Mata uang telah menjadi sangat stabil selama beberapa tahun terakhir. Dolar dan Euro rentan terhadap ayunan liar, yang dapat diperbesar melalui leverage. Yuan, sementara itu adalah subyek perdebatan tak berujung dan spekulasi. Trading Forex, bagaimanapun, adalah sangat berisiko. Jangka pendek pergerakan mata uang dapat menjadi mustahil untuk memprediksi, dan risiko yang lebih tinggi sebagai akibat dari leverage. Sebagai tanggapan, beberapa reksa dana baru telah dibuat, untuk memungkinkan investor untuk melacak tren jangka panjang dalam mata uang.
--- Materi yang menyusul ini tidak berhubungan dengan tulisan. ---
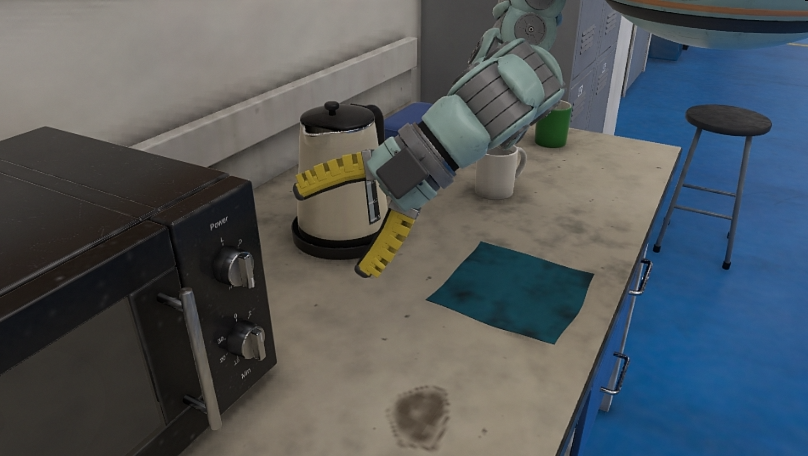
Profunds telah menciptakan dua bertentangan dana, yang memungkinkan investor untuk bertaruh atau terhadap USD. Rydex dana baru-baru ini memperkenalkan leveraged mata uang dana, yang berpotensi memperbesar keuntungan (dan kerugian). Satu reksa dana, Franklin Templeton Hard Currency Fund, telah ada selama lebih dari satu dekade, dan telah rata-rata 7% tahunan kembali. The Wall Street Journal melaporkan:

Penelitian telah menunjukkan bahwa mata uang yang tidak memiliki sejarah pelacakan saham AS dan asing saham dan obligasi, atau paling lindung nilai
dana. Mata uang yang telah ada untuk sementara di Eropa dan Asia dan tidak ada alasan mengapa mereka harus dikeluarkan dari AS portofolio.